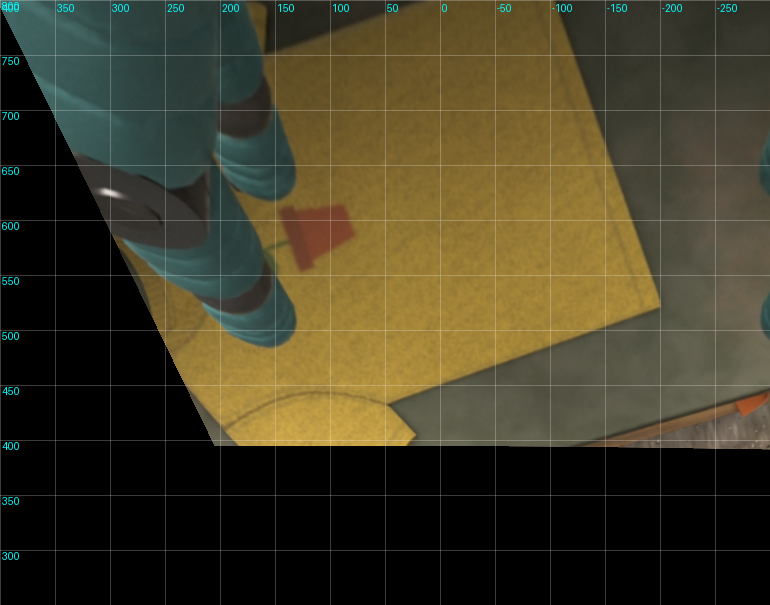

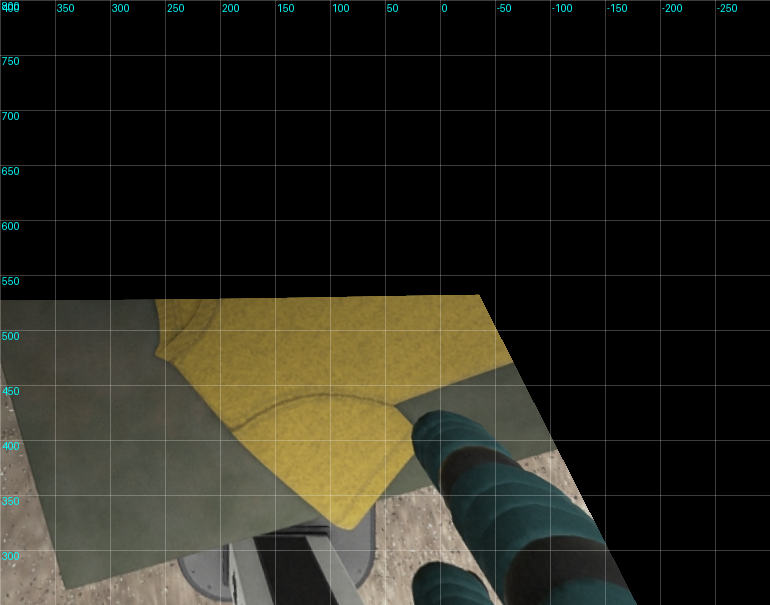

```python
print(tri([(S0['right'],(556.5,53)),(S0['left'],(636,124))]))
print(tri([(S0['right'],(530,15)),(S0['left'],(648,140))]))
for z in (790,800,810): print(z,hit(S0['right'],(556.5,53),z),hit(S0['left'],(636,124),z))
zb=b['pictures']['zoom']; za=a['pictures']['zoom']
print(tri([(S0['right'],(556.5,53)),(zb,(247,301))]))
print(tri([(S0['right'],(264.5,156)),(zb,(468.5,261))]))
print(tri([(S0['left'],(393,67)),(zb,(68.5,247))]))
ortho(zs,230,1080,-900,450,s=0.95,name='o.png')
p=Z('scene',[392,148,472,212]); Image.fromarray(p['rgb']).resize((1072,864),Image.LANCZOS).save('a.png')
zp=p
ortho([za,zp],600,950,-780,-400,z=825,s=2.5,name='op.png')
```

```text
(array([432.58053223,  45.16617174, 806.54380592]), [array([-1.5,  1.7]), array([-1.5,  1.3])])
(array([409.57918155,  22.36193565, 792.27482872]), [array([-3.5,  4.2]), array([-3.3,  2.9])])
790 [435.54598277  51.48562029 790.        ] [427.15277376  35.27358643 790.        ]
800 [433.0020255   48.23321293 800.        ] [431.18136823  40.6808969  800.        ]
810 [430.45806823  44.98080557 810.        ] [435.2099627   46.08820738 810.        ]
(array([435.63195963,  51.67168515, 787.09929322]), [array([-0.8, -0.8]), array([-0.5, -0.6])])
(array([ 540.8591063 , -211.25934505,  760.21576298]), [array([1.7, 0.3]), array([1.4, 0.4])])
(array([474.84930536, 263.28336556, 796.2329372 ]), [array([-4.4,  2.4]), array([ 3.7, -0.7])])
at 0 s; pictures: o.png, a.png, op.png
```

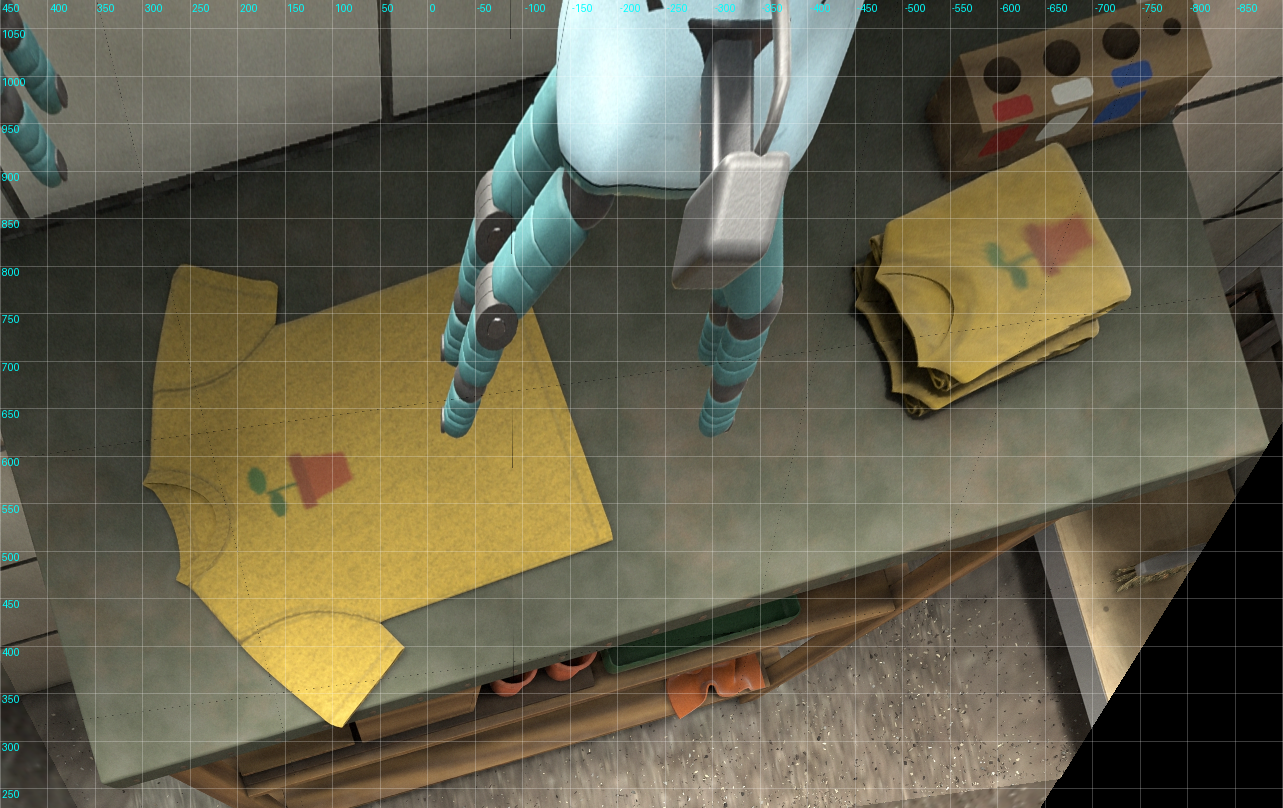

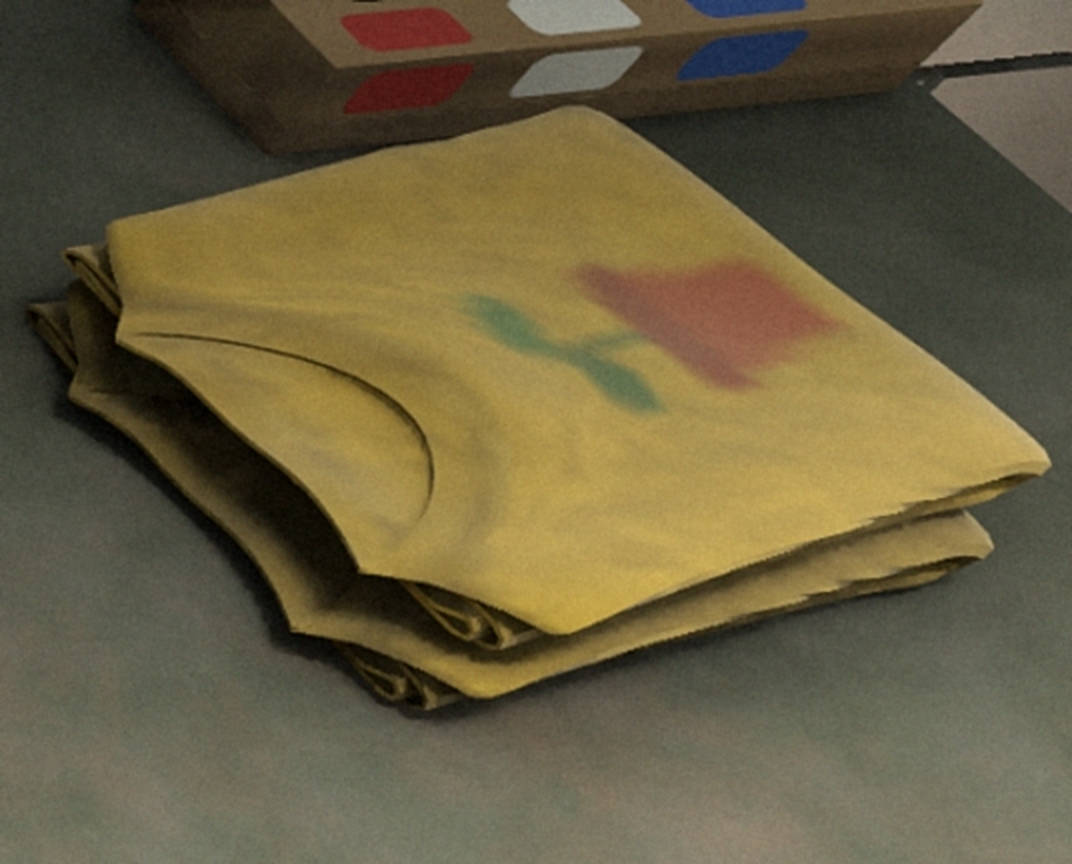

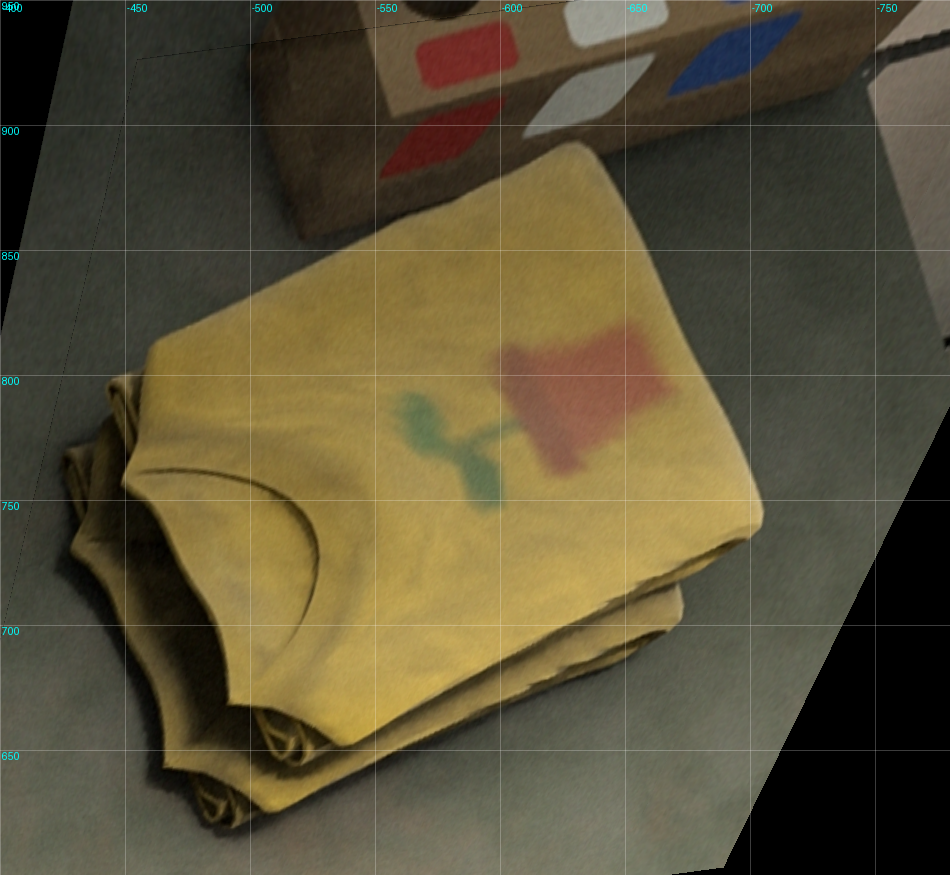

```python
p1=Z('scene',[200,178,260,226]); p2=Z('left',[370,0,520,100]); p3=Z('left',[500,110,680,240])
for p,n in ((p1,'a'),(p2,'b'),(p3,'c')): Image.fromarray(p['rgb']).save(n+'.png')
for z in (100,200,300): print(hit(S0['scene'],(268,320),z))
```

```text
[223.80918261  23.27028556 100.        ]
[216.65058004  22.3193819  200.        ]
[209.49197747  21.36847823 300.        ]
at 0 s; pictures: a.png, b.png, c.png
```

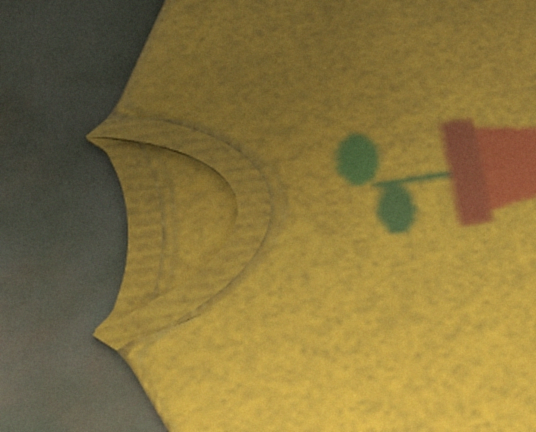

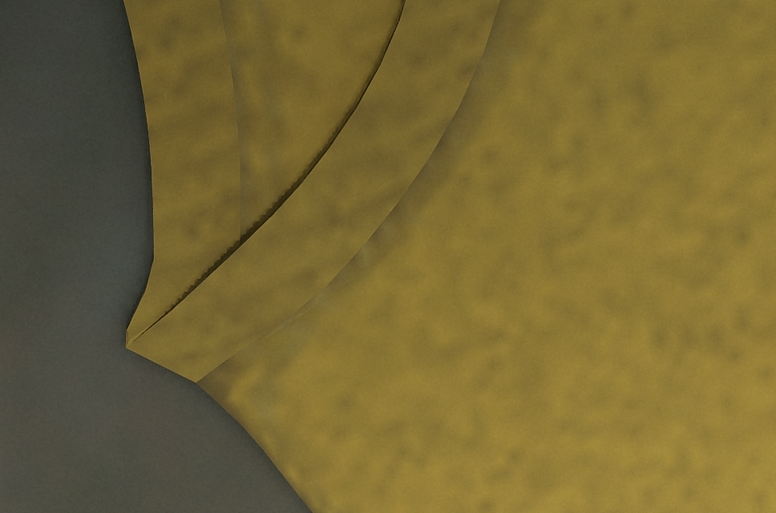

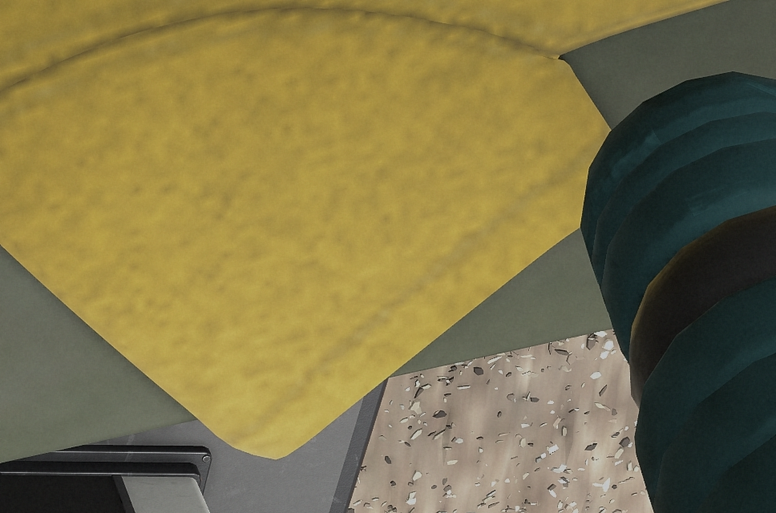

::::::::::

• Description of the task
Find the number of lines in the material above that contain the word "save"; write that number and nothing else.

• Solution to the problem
2